Otherwise, if domestic companies are supine and protected, their markets will be attacked, as experienced by the protected motor car industry in Malaysia. It is not just the open world economy. New arrangements are coming on-stream such as the Regional Comprehensive Economic Partnership and the Tran-Pacific Partnership which will cut deep into Asean markets.

Still with aviation, Asean actually signed an Air Transport Agreement with China in 2010 whose provisions accord fifth freedom rights to Chinese carriers within the region. It is most strange that there is parsimony with its own regional carriers but not with those from China.

I am not arguing that Chinese carriers should be denied but that Asean carriers SHOULD NOT be denied. Indeed it would make good sense for Asean carriers to get stronger against the competition by forging an Asean airline for instance. The narrow national interest is becoming increasingly untenable.

Not only to fend off challenges but also for forging combined benefit.

McKinsey finds Asean infrastructure investment lagging behind the global average of 3.6% of GDP. While Vietnam and Malaysia are closest to investing to meet infrastructure stock of around 70% of GDP, to achieve advanced-economy level of productivity, most others are way behind.

It is estimated Asean needs infrastructure investment of a staggering US$2.4 trillion between 2013-2030 to reach this 70% level.

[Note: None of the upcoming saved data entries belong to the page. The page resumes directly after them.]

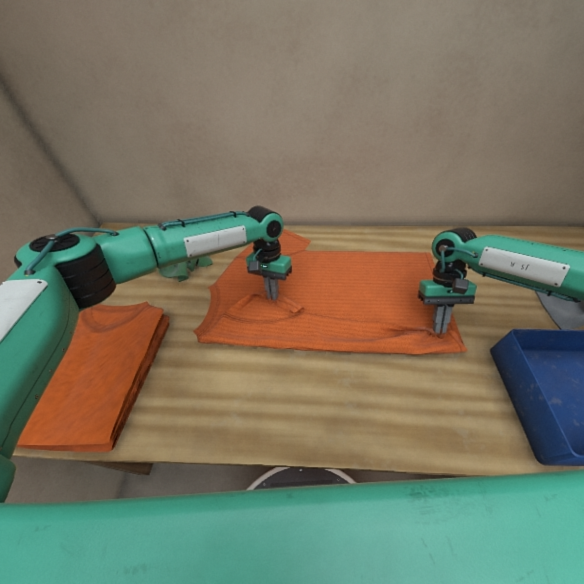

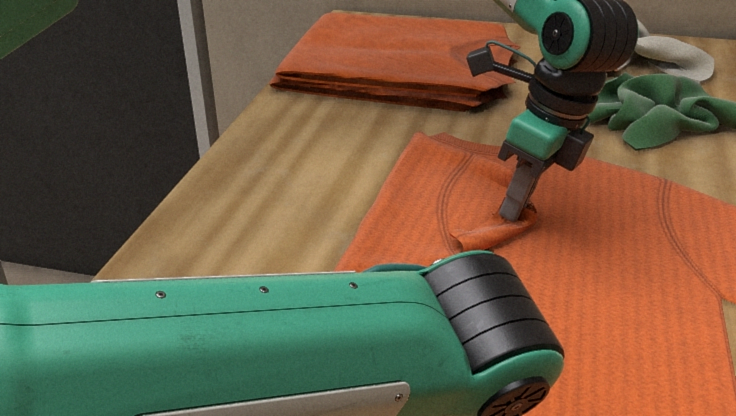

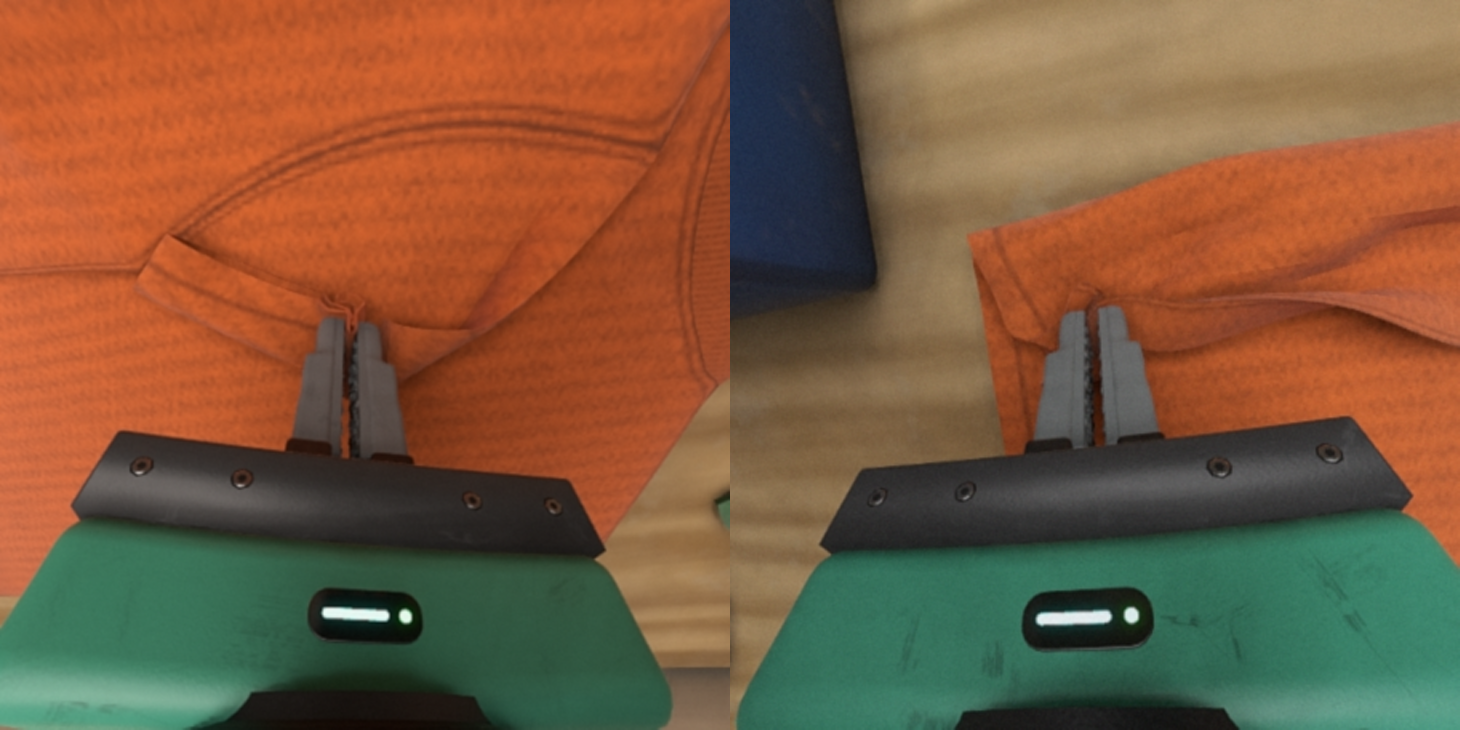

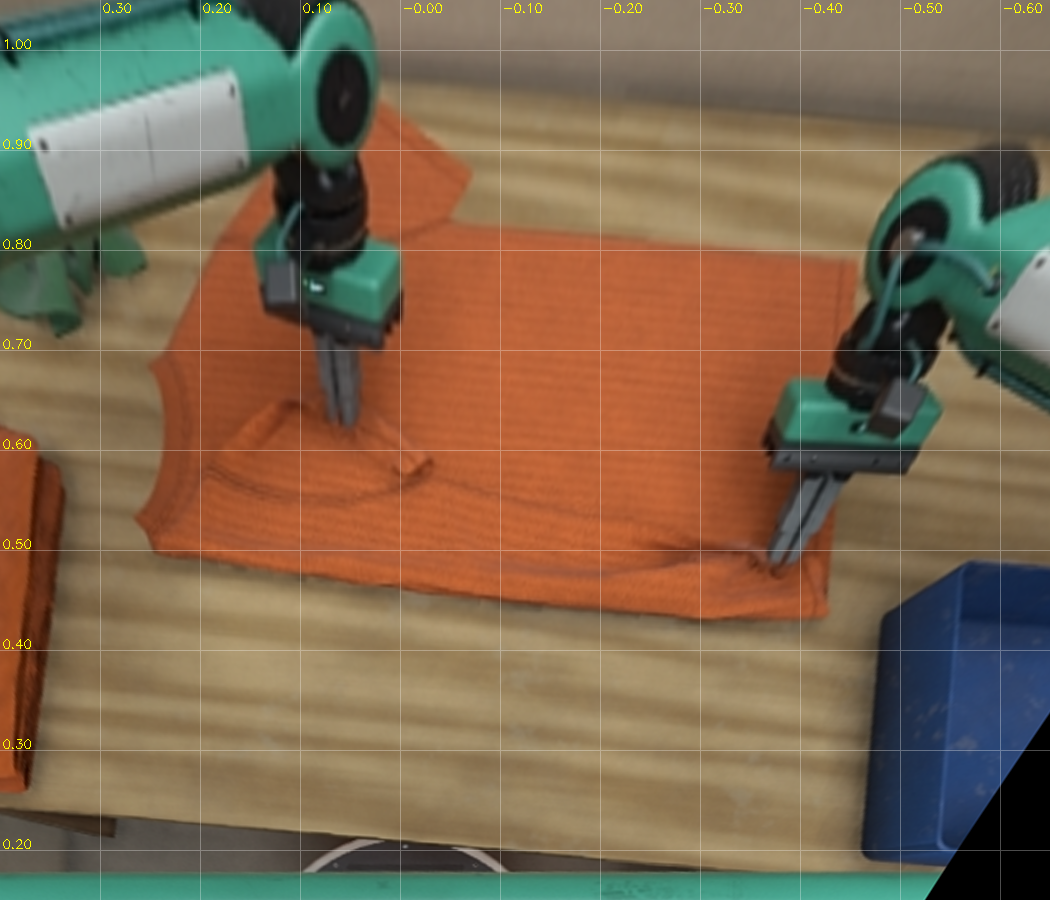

A little drop in the ocean that would push this along would be an initiative to allow infrastructure project listing across Asean markets based on a common trading platform. This will encourage regional investment as well as investment from outside the region, attracted by the greater size and liquidity of the Asean infrastructure equity market.

With the takeout source offered by a listing, the infrastructure project(s) will be more attractive for initial debt financing. Infrastructure project listing, obviously without track record, but with projected future cashflows verified by internationally-recognised specialists, was successfully introduced when I was chairman of the Malaysian Securities Commission. A regional incarnation would be of assistance to the Asean infrastructure development agenda.

The benefit of good infrastructure is immense, both in generating further investment and growth, and in providing the people with the means of a good life. In the context of the AEC, it would help narrow the economic disparity between member states, which is one of the four bases on which it is predicated.

If Asean capital markets were better integrated, to begin with for infrastructure projects alone, their greater size and liquidity would attract more substantial investment funds. While there is resistance to that better integration, largely based on the narrow interests of domestic intermediaries, the benefit to the larger regional and national interest of an Asean infrastructure equity market would have positive demonstration effect.

As it is, the size of individual Asean markets exposes them to the crush of reverse investment flows which damage their currencies and real economies. Bigger, more liquid markets, with Asean champion companies listed on them can better withstand the capriciousness of financial markets. If only Asean leaders, in government and the private sector, will see this. Of course, every Asean country must work to strengthen its fundamentals – of which better infrastructure would certainly be a huge piece of the jigsaw.

There is better economic news from some advanced economies like the US, Germany and Britain, pouring in like beautiful winter sunshine. Emerging economies like those in the Asean region – despite the best efforts of recalcitrant financial markets – should gear themselves up to take advantage of a positive sentiment lost in the dark days since the 2008 financial crisis.

Asean, to boot, has its AEC calling to answer: 600 million people market, an economy of well over US$2 trillion which, if it was one, would be the eighth largest in the world with a growth rate near double the global average after registering 9% in the two decades up to 2011, right at the crossroads between India and China. Even for the smallest part of the whole, this must be something worth realising.